Mam 26 lat i 172cm wzrostu. Od zawsze byłem bardzo szczupły, jeszcze niecały rok temu jadłem co chciałem, a ważyłem 62kg, nawet codziennie zajadanie się fastfoodami nie zalało mnie tluszczem. Aż tu nagle przytyło mi się 10kg, ważę teraz 73kg dokładnie.
Obwód pasa wzrósł z 80cm do 87cm. Od zawsze jestem bardzo ruchliwy, ćwiczenia siłowe, sztuki walki, biegi.
Kiedy przytyłem zdałem sobie sprawę, że bardzo zalało mi brzuch, to dziwne zważywszy na moje zainteresowania.

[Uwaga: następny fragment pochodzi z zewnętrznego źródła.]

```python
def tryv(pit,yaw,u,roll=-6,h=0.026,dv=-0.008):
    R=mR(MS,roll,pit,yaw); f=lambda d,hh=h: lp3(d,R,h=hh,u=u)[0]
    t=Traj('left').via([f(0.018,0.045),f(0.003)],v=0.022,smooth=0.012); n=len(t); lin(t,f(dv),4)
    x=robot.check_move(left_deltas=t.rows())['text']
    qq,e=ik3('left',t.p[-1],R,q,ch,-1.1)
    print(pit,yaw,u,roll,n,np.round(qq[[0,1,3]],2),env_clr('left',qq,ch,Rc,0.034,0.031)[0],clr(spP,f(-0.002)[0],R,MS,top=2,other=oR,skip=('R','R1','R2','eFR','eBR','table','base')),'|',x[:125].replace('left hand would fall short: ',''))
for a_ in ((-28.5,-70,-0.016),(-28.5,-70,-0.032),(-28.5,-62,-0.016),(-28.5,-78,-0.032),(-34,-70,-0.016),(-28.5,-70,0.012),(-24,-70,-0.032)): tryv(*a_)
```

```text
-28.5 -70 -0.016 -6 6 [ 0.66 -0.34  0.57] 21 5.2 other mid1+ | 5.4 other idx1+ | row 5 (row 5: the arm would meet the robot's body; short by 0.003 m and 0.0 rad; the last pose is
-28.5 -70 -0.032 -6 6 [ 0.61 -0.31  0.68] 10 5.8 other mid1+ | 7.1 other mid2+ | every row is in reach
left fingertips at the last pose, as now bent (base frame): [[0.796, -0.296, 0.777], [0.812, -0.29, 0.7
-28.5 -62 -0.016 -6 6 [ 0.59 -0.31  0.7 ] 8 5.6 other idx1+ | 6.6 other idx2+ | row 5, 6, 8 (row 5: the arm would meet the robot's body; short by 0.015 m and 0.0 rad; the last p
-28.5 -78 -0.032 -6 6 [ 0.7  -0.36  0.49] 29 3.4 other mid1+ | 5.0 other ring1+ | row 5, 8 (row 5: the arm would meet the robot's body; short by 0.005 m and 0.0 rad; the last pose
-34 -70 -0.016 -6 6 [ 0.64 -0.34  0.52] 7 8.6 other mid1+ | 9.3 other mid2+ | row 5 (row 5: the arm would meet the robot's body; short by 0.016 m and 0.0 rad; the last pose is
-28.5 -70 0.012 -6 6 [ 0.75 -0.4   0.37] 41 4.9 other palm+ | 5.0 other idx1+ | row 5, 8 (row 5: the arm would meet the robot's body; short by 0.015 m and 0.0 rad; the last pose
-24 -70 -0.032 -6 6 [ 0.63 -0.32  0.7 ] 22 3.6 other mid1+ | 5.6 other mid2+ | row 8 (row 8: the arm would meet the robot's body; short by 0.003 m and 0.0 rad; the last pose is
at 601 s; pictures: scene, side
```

Nie miałem okazji zważyć się np u dietetyka, ale waga smart scale mówi 20% bf, a kalkulator na potreningu.pl 19%. Z jednej strony chciałbym zredukować tłuszcz, a z drugiej chciałbym nabrać masy, ale nie wiem jaki cel wybrać na początek. W jedną stronę idąc, po redukcji nie wiele ze mnie zostanie, a idąc w drugą stronę gdy przytyje zaleje się jeszcze bardziej, co później będzie cieżko zbić. Dorzucam zdjęcie sylwetki i poproszę o wskazanie właściwej drogi :)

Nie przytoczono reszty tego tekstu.